Ivan Illich‘s “Deschooling Society” is a classic in the alternative education scene, so I had been meaning to read it for ages and finally did. The book has seven shortish chapters, and is a pretty quick read.
The first chapter, “Why We Must Disestablish School,” is very clearly the strongest one. Illich argues that institutionalized schooling teaches students “to confuse process and substance” – “the pupil is thereby ‘schooled’ to confuse teaching with learning, grade advancement with education, a diploma with competence, and fluency with the ability to say something new.” Illich objects to the dependence on the state which the institutionalization of valuable things, like education, creates. He essentially rejects the ideal that justice requires equality of educational opportunity. Rather, “the poor need funds to enable them to learn, not to get certified for the treatment of their alleged disproportionate deficiencies.”
Illich also eloquently makes the possibly familiar claim that formal public education crowds out private formal or informal education from the market:
“School appropriates the money, men, and good will available for education and in addition discourages other institutions from assuming educational tasks. Work, leisure, politics, city living, and even family life depend on schools for the habits and knowledge they presuppose, instead of becoming themselves the means of education.
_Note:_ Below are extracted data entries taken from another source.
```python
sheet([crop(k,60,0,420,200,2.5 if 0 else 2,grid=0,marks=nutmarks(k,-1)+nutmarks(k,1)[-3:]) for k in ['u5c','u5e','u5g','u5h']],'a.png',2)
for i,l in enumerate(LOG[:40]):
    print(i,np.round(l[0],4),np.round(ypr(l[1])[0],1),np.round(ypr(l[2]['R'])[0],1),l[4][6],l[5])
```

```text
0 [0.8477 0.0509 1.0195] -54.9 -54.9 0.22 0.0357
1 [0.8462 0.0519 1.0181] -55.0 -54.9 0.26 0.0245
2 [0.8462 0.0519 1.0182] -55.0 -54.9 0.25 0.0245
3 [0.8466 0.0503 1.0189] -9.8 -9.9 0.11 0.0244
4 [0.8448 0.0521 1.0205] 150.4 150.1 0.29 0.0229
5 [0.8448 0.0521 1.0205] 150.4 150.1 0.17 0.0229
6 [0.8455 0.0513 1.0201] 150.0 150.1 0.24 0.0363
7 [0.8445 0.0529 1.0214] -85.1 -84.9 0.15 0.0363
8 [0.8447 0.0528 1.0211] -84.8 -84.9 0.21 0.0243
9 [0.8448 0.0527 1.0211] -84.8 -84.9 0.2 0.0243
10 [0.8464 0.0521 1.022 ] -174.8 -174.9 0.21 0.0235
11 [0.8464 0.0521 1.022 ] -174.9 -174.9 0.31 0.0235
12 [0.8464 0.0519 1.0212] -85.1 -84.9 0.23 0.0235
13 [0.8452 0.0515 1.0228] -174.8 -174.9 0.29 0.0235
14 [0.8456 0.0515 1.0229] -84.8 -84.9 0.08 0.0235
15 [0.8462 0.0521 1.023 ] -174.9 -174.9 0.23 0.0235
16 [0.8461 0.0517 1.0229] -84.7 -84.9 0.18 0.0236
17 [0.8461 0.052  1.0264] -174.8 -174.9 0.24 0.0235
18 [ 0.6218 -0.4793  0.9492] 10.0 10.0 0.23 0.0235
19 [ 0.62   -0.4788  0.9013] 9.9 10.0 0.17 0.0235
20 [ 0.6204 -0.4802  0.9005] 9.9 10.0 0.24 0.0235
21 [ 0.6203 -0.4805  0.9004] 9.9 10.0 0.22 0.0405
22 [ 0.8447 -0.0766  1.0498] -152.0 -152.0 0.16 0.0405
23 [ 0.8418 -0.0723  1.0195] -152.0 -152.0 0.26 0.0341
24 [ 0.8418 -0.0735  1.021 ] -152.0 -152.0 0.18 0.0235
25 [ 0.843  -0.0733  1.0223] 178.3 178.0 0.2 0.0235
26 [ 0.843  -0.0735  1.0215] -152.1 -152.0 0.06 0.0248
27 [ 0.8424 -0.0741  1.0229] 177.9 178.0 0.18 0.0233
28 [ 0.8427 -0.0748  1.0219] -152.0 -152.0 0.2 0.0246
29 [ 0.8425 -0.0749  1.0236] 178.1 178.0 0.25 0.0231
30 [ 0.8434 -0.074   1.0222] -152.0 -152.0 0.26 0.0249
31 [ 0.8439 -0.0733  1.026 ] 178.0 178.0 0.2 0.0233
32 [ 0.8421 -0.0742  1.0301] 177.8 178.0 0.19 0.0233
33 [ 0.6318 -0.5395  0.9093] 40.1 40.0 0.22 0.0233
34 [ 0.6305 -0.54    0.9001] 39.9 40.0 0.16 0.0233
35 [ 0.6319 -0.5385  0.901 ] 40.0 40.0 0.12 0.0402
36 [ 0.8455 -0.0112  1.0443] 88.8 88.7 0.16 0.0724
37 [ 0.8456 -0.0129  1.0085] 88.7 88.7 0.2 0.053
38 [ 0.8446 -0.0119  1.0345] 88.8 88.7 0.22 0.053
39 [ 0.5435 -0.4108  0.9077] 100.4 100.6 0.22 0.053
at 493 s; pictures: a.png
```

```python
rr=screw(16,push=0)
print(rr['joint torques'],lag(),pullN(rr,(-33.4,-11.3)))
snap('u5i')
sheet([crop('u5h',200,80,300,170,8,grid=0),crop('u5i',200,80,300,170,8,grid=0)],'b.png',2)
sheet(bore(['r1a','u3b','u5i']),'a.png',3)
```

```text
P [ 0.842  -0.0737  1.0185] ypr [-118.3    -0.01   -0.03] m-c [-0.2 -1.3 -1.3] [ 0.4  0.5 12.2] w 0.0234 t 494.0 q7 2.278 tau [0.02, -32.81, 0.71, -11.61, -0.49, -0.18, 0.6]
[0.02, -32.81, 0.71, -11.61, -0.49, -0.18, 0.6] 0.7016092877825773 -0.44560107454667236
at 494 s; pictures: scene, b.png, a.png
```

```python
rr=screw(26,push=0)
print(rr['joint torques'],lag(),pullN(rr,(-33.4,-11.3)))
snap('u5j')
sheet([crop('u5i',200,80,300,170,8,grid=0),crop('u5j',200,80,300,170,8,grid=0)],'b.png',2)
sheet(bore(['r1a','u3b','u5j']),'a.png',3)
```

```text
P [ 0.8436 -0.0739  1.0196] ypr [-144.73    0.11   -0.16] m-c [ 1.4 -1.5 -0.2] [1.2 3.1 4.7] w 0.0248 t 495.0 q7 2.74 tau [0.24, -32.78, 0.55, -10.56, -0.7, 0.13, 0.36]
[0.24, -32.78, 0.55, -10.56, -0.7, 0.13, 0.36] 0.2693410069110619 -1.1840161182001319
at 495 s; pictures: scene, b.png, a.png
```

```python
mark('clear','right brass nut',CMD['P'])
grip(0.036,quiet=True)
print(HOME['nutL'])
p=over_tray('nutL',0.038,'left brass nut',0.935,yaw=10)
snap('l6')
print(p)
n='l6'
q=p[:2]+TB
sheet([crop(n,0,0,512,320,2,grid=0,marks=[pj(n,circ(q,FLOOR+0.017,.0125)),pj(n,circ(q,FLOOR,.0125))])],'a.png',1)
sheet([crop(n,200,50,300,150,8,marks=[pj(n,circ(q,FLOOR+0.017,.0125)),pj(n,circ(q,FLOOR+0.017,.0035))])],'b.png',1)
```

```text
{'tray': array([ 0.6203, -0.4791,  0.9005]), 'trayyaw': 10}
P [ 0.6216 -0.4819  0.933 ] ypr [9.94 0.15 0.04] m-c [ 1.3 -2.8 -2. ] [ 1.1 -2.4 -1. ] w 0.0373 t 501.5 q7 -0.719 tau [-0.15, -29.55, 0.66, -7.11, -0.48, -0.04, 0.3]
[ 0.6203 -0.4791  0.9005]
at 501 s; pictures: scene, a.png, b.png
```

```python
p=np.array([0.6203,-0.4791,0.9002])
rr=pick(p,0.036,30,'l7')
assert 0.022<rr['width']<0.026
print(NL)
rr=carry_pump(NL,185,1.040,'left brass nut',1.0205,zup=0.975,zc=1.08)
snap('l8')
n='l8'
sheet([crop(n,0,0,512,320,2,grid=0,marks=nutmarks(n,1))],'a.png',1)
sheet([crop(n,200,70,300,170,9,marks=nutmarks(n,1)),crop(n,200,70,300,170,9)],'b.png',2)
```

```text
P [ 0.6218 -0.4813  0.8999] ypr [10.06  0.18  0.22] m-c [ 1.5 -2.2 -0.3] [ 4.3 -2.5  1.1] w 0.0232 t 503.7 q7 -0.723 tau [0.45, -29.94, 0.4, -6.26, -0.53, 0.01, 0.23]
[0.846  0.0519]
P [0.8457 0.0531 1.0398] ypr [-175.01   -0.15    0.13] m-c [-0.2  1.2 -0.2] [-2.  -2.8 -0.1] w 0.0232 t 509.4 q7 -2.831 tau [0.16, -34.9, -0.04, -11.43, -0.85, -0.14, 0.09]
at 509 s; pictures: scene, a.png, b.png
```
Simultaneously both schools and the other institutions which depend on them are priced out of the market.”
Then, Illich offers what is somehow at once both a brilliant and ridiculous proposal:
“To make this disestablishment effective, we need a law forbidding discrimination in hiring, voting, or admission to centers of learning based on previous attendance at some curriculum. This guarantee would not exclude performance tests of competence for a function or role, but would remove the present absurd discrimination in favor of the person who learns a given skill with the largest expenditure of public funds or – what is equally likely – has been able to obtain a diploma which has no relation to any useful skill or job. Only by protecting the citizen from being disqualified by anything in his career in school can a constitutional disestablishment of school become psychologically effective.”
Obviously, this is highly impractical and difficult to impossible to enforce. Many skills are not assessable using any kind of competence test (e.g., professor-ing). To choose amongst applicants for these jobs, employers rely in part on letters of recommendation, the value of which depends on who wrote them, the value of whom is inferred by their institution. Even in cases where educational nondiscrimination is desirable and possible (e.g., not requiring a high school diploma for janitorial jobs), it will be quite socially costly to try to detect and remedy violations. So, while we can appreciate the spirit of Illich’s education non-discrimination proposal, it probably wouldn’t be a good thing to try to enact. Much better to allow the market to sort out when educational credentials are a reliable signal and when they are not. Illich would at least agree that the state should get out of the way of this process, such as by discontinuing automatic raises for teachers when they earn master’s degrees that don’t help them to become better teachers.
There are really a million things going on in the first chapter. Illich also argues that:
- One major problem with education is that “educators insist on packaging instruction with certification,” but that these purposes are fundamentally at odds with each other.
- Our education system is dependent on the assumption that most learning is the result of teaching, but that is false.
- The licensing of educators has made artificially low the supply of those willing and able to teach genuine skills.
He finishes out the chapter with a proposal that citizens receive their educational due in the form of edu-credits, which could be spent on various educational materials and experiences, outside of any institutionalized school. The state’s role would basically be limited to funding this endeavor and to helping to match learners with other learners and with materials.
Chapter 2, “Phenomenology of School,” discusses the artificiality of modern childhood, and the extreme power of the teacher’s social position (which makes him or her out to be a kind of custodian, moralist, and therapist, all in one). Chapter 3, “Ritualization of Progress,” analyzes the role of the university as a place where dissenters can go to criticize power relations in society while simultaneously and maybe unintentionally enforcing them. Chapter 4, “Institutional Spectrum,” establishes a distinction between “left” institutions (open, network-like, bottom-up, spontaneous order-esque) and “right” institutions (closed, top-down, involve psychological or other coercion). Schools are paradigmatically rightish institutions, which is bad. Chapter 5, “Irrational Consistencies,” is unmemorable, and I didn’t even write any notes down for it. Chapter 6, “Learning Webs,” discusses the relationship between political change and educational change. Chapter 7, “Rebirth of Epimethean Man,” is a mildly to moderately unintelligible piece of social criticism that hates on technology, or something.
Honestly, I was somewhat disappointed with the book. I had read the first chapter for an IHS event, and because it is the best and most important chapter, the book was all downhill from there. However, it is still creative stuff, and important in the history of radical educational thought. If you’re interested in education, you should at very least read the first chapter.